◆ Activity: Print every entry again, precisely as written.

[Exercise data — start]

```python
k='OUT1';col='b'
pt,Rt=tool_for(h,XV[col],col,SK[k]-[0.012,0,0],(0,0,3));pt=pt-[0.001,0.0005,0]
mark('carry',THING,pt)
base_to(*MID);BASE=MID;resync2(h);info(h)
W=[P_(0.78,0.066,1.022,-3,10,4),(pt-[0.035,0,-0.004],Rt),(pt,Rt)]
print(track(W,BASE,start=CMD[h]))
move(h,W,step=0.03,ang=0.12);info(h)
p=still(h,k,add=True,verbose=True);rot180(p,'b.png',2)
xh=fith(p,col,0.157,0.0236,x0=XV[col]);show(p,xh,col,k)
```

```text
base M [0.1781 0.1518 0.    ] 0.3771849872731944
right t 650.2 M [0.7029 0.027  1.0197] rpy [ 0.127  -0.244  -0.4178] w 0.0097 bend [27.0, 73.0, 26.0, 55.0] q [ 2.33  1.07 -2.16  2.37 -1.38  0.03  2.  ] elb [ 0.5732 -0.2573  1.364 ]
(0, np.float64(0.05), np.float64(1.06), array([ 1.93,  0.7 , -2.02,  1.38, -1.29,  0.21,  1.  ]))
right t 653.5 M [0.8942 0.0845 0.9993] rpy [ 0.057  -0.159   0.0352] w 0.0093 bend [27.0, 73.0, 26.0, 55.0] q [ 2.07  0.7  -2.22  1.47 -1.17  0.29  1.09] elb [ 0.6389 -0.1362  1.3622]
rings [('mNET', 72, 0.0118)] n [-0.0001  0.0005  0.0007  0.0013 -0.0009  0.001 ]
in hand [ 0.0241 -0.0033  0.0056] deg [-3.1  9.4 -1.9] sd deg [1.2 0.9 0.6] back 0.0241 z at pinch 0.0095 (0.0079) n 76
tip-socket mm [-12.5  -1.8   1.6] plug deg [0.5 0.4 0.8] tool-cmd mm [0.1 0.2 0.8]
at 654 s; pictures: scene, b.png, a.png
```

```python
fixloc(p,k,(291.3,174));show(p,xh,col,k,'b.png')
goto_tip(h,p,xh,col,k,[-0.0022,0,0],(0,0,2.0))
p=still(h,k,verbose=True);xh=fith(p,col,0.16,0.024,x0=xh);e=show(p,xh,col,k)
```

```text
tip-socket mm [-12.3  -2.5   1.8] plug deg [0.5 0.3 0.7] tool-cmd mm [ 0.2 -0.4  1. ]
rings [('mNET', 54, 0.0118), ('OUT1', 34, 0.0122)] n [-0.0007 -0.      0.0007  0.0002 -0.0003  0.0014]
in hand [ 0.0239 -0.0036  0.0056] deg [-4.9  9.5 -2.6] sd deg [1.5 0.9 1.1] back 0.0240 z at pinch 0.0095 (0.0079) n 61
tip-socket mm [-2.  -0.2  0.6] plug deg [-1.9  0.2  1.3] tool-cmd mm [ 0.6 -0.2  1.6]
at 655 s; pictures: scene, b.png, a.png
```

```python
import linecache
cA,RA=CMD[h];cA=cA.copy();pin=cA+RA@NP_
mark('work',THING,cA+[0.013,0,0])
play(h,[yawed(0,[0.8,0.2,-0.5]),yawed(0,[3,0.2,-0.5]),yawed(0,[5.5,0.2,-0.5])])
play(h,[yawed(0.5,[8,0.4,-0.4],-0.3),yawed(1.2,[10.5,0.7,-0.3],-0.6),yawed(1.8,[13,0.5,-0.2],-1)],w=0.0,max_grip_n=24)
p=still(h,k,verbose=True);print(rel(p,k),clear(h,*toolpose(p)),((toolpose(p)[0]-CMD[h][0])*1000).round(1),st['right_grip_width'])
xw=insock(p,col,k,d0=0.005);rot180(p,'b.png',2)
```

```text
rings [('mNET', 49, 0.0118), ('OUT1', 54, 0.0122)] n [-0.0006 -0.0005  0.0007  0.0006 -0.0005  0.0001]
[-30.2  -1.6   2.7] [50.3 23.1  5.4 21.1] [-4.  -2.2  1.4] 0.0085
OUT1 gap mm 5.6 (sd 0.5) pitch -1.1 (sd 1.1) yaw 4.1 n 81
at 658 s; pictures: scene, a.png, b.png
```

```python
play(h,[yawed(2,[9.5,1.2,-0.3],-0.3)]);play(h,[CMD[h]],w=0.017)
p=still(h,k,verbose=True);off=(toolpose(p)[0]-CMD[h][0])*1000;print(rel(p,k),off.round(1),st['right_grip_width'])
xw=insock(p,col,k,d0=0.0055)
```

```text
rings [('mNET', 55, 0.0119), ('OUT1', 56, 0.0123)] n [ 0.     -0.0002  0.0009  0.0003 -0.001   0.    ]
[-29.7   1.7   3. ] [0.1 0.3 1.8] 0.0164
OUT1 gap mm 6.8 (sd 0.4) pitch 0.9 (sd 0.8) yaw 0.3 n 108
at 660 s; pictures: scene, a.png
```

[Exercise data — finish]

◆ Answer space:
```python
k='OUT1';col='b'
pt,Rt=tool_for(h,XV[col],col,SK[k]-[0.012,0,0],(0,0,3));pt=pt-[0.001,0.0005,0]
mark('carry',THING,pt)
base_to(*MID);BASE=MID;resync2(h);info(h)
W=[P_(0.78,0.066,1.022,-3,10,4),(pt-[0.035,0,-0.004],Rt),(pt,Rt)]
print(track(W,BASE,start=CMD[h]))
move(h,W,step=0.03,ang=0.12);info(h)
p=still(h,k,add=True,verbose=True);rot180(p,'b.png',2)
xh=fith(p,col,0.157,0.0236,x0=XV[col]);show(p,xh,col,k)
```

```text
base M [0.1781 0.1518 0.    ] 0.3771849872731944
right t 650.2 M [0.7029 0.027  1.0197] rpy [ 0.127  -0.244  -0.4178] w 0.0097 bend [27.0, 73.0, 26.0, 55.0] q [ 2.33  1.07 -2.16  2.37 -1.38  0.03  2.  ] elb [ 0.5732 -0.2573  1.364 ]
(0, np.float64(0.05), np.float64(1.06), array([ 1.93,  0.7 , -2.02,  1.38, -1.29,  0.21,  1.  ]))
right t 653.5 M [0.8942 0.0845 0.9993] rpy [ 0.057  -0.159   0.0352] w 0.0093 bend [27.0, 73.0, 26.0, 55.0] q [ 2.07  0.7  -2.22  1.47 -1.17  0.29  1.09] elb [ 0.6389 -0.1362  1.3622]
rings [('mNET', 72, 0.0118)] n [-0.0001  0.0005  0.0007  0.0013 -0.0009  0.001 ]
in hand [ 0.0241 -0.0033  0.0056] deg [-3.1  9.4 -1.9] sd deg [1.2 0.9 0.6] back 0.0241 z at pinch 0.0095 (0.0079) n 76
tip-socket mm [-12.5  -1.8   1.6] plug deg [0.5 0.4 0.8] tool-cmd mm [0.1 0.2 0.8]
at 654 s; pictures: scene, b.png, a.png
```

```python
fixloc(p,k,(291.3,174));show(p,xh,col,k,'b.png')
goto_tip(h,p,xh,col,k,[-0.0022,0,0],(0,0,2.0))
p=still(h,k,verbose=True);xh=fith(p,col,0.16,0.024,x0=xh);e=show(p,xh,col,k)
```

```text
tip-socket mm [-12.3  -2.5   1.8] plug deg [0.5 0.3 0.7] tool-cmd mm [ 0.2 -0.4  1. ]
rings [('mNET', 54, 0.0118), ('OUT1', 34, 0.0122)] n [-0.0007 -0.      0.0007  0.0002 -0.0003  0.0014]
in hand [ 0.0239 -0.0036  0.0056] deg [-4.9  9.5 -2.6] sd deg [1.5 0.9 1.1] back 0.0240 z at pinch 0.0095 (0.0079) n 61
tip-socket mm [-2.  -0.2  0.6] plug deg [-1.9  0.2  1.3] tool-cmd mm [ 0.6 -0.2  1.6]
at 655 s; pictures: scene, b.png, a.png
```

```python
import linecache
cA,RA=CMD[h];cA=cA.copy();pin=cA+RA@NP_
mark('work',THING,cA+[0.013,0,0])
play(h,[yawed(0,[0.8,0.2,-0.5]),yawed(0,[3,0.2,-0.5]),yawed(0,[5.5,0.2,-0.5])])
play(h,[yawed(0.5,[8,0.4,-0.4],-0.3),yawed(1.2,[10.5,0.7,-0.3],-0.6),yawed(1.8,[13,0.5,-0.2],-1)],w=0.0,max_grip_n=24)
p=still(h,k,verbose=True);print(rel(p,k),clear(h,*toolpose(p)),((toolpose(p)[0]-CMD[h][0])*1000).round(1),st['right_grip_width'])
xw=insock(p,col,k,d0=0.005);rot180(p,'b.png',2)
```

```text
rings [('mNET', 49, 0.0118), ('OUT1', 54, 0.0122)] n [-0.0006 -0.0005  0.0007  0.0006 -0.0005  0.0001]
[-30.2  -1.6   2.7] [50.3 23.1  5.4 21.1] [-4.  -2.2  1.4] 0.0085
OUT1 gap mm 5.6 (sd 0.5) pitch -1.1 (sd 1.1) yaw 4.1 n 81
at 658 s; pictures: scene, a.png, b.png
```

```python
play(h,[yawed(2,[9.5,1.2,-0.3],-0.3)]);play(h,[CMD[h]],w=0.017)
p=still(h,k,verbose=True);off=(toolpose(p)[0]-CMD[h][0])*1000;print(rel(p,k),off.round(1),st['right_grip_width'])
xw=insock(p,col,k,d0=0.0055)
```

```text
rings [('mNET', 55, 0.0119), ('OUT1', 56, 0.0123)] n [ 0.     -0.0002  0.0009  0.0003 -0.001   0.    ]
[-29.7   1.7   3. ] [0.1 0.3 1.8] 0.0164
OUT1 gap mm 6.8 (sd 0.4) pitch 0.9 (sd 0.8) yaw 0.3 n 108
at 660 s; pictures: scene, a.png
```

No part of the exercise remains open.